糖尿病専門医試験
日本糖尿病学会の糖尿病専門医試験では筆記試験として選択肢問題、記述試験の他に口頭試験も行われます。この記事では口頭試験(面接試験)の対策について述べます。
糖尿病学会の筆記試験対策についてはこちらの記事をご覧ください。
口頭試験の対策
口頭試験について日本糖尿病学会のホームページには下記のように記載されています。
口頭試験においては、糖尿病に関する十分な知識および臨床経験を有することに加えて、書類審査で提出された症例に関する確認や、糖尿病治療にあたるチームのリーダーとしての資質、他の診療科からの相談に適切に対応できる能力なども評価されます。
日本糖尿病学会ホームページより引用
https://www.jds.or.jp/modules/specialist/index.php?content_id=147
これより口頭試験対策として下記のような準備をしておくことが必要です。
- 提出症例の見直し
自身が提出した症例報告の内容を見直しておくと良いでしょう。
症例の背景、診断の根拠、治療方針、合併症管理などについての追加の質問がなされる可能性があります。治療法の選択理由したのか、他の選択肢はなかったのか、といった疑問にも答えられるように準備が必要です。
また特殊な病態の糖尿病診療も行っているかも問われることがあるようです。糖尿病の診療自体は非専門医もたくさん行っていると思いますが、糖尿病専門医に依頼されやすい診療を行っているかなどです。具体的には1型糖尿病のインスリンポンプ治療、妊娠糖尿病、糖尿病合併妊娠、入院重症症例の血糖管理、周術期の血糖管理などにつについての診療経験も必要でしょう。 - チーム医療における役割の理解
糖尿病療養指導士(CDEJ)や管理栄養士などの他職種との連携について、自身の診療経験、自施設の状況などについて説明できるようにしておきましょう。
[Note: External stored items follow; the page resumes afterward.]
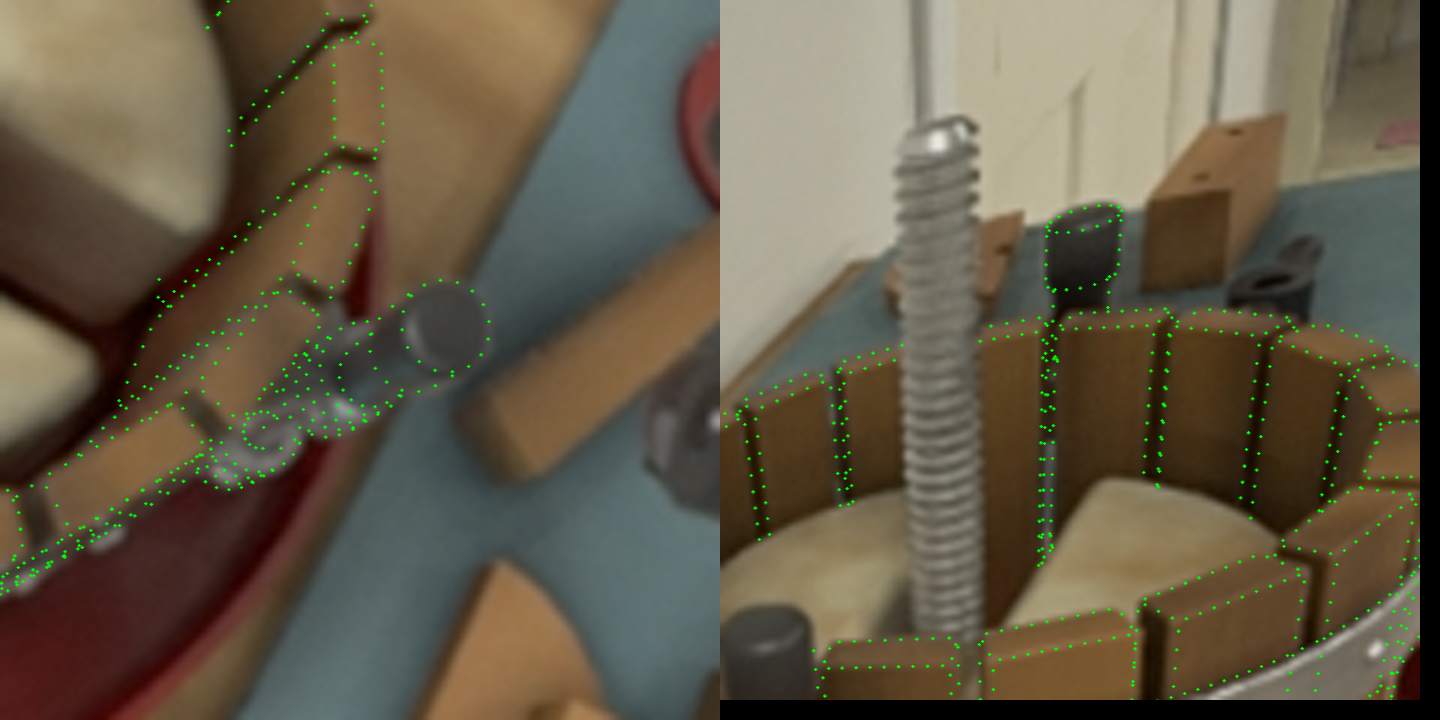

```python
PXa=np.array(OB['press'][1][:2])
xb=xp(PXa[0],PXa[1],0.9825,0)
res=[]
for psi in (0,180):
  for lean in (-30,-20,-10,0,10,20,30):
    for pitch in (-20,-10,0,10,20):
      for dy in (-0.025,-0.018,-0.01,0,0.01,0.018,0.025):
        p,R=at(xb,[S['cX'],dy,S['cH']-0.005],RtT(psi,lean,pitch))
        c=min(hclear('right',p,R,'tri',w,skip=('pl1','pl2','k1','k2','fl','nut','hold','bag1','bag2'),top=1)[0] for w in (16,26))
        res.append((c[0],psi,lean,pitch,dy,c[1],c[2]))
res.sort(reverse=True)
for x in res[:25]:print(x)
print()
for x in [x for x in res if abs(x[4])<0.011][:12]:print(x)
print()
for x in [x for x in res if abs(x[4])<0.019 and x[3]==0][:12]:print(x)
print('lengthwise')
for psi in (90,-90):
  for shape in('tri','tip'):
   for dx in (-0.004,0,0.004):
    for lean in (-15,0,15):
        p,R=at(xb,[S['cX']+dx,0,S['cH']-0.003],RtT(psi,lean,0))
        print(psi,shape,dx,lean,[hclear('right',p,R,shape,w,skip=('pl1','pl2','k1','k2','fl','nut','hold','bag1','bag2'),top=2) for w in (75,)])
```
特に自施設内でのCDEJの取得状況や多職種カンファランスの実施状況、糖尿病教室や糖尿病週間などの啓蒙活動などについても述べられるようにしておきましょう。 - 他科との連携やコンサルト対応
糖尿病は多くの合併症を伴うことから他科との連携が不可欠です。心血管疾患や腎疾患、眼科合併症など他科領域との連携についての自身の診療経験や自施設の連携状況についても説明できるようにしておきましょう。自施設内だけで診療可能なのか、他の医療機関に紹介する場合
があるかなどについても述べられるようにしておきましょう。
また他診療科に入院中の症例の血糖管理などのコンサルト、妊娠糖尿病や糖尿病合併妊娠への対応状況についても問われる可能性があると思います。
筆者が受験した際には、専門医に求められる水準で実際に糖尿病診療を継続していたのかを確認しているような印象を受けました。専門医の資格を取るためだけの受験生を見極めているようにも感じました。逆に言うと普段から実地診療をしっかりしていれば口頭試験に関連した特別な対策は必要ないかもしれません。
まとめ
筆記試験では確認することが難しい具体的な診療状況、チーム医療の実践などについて口頭試験では問われやすいです。単なる暗記ではなく糖尿病専門医として備えるべき診療経験や資質を持っているかが評価されているようです。